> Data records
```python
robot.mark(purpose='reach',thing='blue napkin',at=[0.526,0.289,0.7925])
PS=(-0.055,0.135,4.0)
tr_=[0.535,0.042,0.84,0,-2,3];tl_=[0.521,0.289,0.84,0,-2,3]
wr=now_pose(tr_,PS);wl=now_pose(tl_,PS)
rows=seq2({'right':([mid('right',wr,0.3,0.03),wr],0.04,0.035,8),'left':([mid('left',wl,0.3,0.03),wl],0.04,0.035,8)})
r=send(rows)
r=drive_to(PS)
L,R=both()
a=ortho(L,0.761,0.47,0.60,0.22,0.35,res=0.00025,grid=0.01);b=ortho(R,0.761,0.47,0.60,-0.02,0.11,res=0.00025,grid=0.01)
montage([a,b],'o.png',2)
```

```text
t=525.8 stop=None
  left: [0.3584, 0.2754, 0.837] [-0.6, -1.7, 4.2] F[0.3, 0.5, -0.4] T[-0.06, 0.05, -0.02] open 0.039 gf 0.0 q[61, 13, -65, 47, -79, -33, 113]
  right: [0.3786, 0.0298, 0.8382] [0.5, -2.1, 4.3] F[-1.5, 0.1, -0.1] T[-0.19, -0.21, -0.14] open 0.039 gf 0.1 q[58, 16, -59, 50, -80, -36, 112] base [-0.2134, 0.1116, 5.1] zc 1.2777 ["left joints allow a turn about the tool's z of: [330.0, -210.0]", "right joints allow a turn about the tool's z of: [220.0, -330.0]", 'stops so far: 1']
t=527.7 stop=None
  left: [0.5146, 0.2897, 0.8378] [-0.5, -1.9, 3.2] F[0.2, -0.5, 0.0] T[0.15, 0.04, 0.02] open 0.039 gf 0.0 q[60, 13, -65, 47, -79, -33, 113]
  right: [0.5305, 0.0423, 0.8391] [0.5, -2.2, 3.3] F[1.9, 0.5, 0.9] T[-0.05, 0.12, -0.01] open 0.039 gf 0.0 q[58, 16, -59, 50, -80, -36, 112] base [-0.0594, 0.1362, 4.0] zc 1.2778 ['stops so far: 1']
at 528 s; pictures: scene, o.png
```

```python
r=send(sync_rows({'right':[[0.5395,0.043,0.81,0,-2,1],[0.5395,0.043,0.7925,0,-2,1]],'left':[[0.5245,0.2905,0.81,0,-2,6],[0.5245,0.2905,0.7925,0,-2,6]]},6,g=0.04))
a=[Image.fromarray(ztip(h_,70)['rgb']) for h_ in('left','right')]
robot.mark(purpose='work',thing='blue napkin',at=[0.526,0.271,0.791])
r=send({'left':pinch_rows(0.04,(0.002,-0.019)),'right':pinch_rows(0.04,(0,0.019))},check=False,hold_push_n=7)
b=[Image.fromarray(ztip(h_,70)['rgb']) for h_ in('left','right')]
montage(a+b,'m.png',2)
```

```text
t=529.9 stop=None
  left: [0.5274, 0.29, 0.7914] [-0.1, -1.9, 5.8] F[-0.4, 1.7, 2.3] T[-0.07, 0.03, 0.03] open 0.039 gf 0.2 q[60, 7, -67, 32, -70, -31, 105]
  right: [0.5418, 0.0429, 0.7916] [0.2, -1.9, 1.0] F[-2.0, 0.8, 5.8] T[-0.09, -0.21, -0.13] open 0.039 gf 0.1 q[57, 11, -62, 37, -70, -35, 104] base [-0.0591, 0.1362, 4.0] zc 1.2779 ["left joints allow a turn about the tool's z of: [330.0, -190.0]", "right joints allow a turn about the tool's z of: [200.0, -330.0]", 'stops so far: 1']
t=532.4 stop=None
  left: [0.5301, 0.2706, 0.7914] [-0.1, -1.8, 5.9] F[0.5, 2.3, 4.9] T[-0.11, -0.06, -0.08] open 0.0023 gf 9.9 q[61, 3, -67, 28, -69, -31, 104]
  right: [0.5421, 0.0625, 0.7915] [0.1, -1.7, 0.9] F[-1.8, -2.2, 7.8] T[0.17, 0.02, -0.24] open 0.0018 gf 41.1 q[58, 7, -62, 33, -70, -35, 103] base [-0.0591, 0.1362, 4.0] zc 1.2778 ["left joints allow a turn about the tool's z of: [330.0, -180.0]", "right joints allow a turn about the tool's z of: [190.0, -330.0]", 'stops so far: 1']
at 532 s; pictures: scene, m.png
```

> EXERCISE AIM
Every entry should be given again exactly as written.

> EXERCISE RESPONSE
```python
robot.mark(purpose='reach',thing='blue napkin',at=[0.526,0.289,0.7925])
PS=(-0.055,0.135,4.0)
tr_=[0.535,0.042,0.84,0,-2,3];tl_=[0.521,0.289,0.84,0,-2,3]
wr=now_pose(tr_,PS);wl=now_pose(tl_,PS)
rows=seq2({'right':([mid('right',wr,0.3,0.03),wr],0.04,0.035,8),'left':([mid('left',wl,0.3,0.03),wl],0.04,0.035,8)})
r=send(rows)
r=drive_to(PS)
L,R=both()
a=ortho(L,0.761,0.47,0.60,0.22,0.35,res=0.00025,grid=0.01);b=ortho(R,0.761,0.47,0.60,-0.02,0.11,res=0.00025,grid=0.01)
montage([a,b],'o.png',2)
```

```text
t=525.8 stop=None
  left: [0.3584, 0.2754, 0.837] [-0.6, -1.7, 4.2] F[0.3, 0.5, -0.4] T[-0.06, 0.05, -0.02] open 0.039 gf 0.0 q[61, 13, -65, 47, -79, -33, 113]
  right: [0.3786, 0.0298, 0.8382] [0.5, -2.1, 4.3] F[-1.5, 0.1, -0.1] T[-0.19, -0.21, -0.14] open 0.039 gf 0.1 q[58, 16, -59, 50, -80, -36, 112] base [-0.2134, 0.1116, 5.1] zc 1.2777 ["left joints allow a turn about the tool's z of: [330.0, -210.0]", "right joints allow a turn about the tool's z of: [220.0, -330.0]", 'stops so far: 1']
t=527.7 stop=None
  left: [0.5146, 0.2897, 0.8378] [-0.5, -1.9, 3.2] F[0.2, -0.5, 0.0] T[0.15, 0.04, 0.02] open 0.039 gf 0.0 q[60, 13, -65, 47, -79, -33, 113]
  right: [0.5305, 0.0423, 0.8391] [0.5, -2.2, 3.3] F[1.9, 0.5, 0.9] T[-0.05, 0.12, -0.01] open 0.039 gf 0.0 q[58, 16, -59, 50, -80, -36, 112] base [-0.0594, 0.1362, 4.0] zc 1.2778 ['stops so far: 1']
at 528 s; pictures: scene, o.png
```

```python
r=send(sync_rows({'right':[[0.5395,0.043,0.81,0,-2,1],[0.5395,0.043,0.7925,0,-2,1]],'left':[[0.5245,0.2905,0.81,0,-2,6],[0.5245,0.2905,0.7925,0,-2,6]]},6,g=0.04))
a=[Image.fromarray(ztip(h_,70)['rgb']) for h_ in('left','right')]
robot.mark(purpose='work',thing='blue napkin',at=[0.526,0.271,0.791])
r=send({'left':pinch_rows(0.04,(0.002,-0.019)),'right':pinch_rows(0.04,(0,0.019))},check=False,hold_push_n=7)
b=[Image.fromarray(ztip(h_,70)['rgb']) for h_ in('left','right')]
montage(a+b,'m.png',2)
```

```text
t=529.9 stop=None
  left: [0.5274, 0.29, 0.7914] [-0.1, -1.9, 5.8] F[-0.4, 1.7, 2.3] T[-0.07, 0.03, 0.03] open 0.039 gf 0.2 q[60, 7, -67, 32, -70, -31, 105]
  right: [0.5418, 0.0429, 0.7916] [0.2, -1.9, 1.0] F[-2.0, 0.8, 5.8] T[-0.09, -0.21, -0.13] open 0.039 gf 0.1 q[57, 11, -62, 37, -70, -35, 104] base [-0.0591, 0.1362, 4.0] zc 1.2779 ["left joints allow a turn about the tool's z of: [330.0, -190.0]", "right joints allow a turn about the tool's z of: [200.0, -330.0]", 'stops so far: 1']
t=532.4 stop=None
  left: [0.5301, 0.2706, 0.7914] [-0.1, -1.8, 5.9] F[0.5, 2.3, 4.9] T[-0.11, -0.06, -0.08] open 0.0023 gf 9.9 q[61, 3, -67, 28, -69, -31, 104]
  right: [0.5421, 0.0625, 0.7915] [0.1, -1.7, 0.9] F[-1.8, -2.2, 7.8] T[0.17, 0.02, -0.24] open 0.0018 gf 41.1 q[58, 7, -62, 33, -70, -35, 103] base [-0.0591, 0.1362, 4.0] zc 1.2778 ["left joints allow a turn about the tool's z of: [330.0, -180.0]", "right joints allow a turn about the tool's z of: [190.0, -330.0]", 'stops so far: 1']
at 532 s; pictures: scene, m.png
```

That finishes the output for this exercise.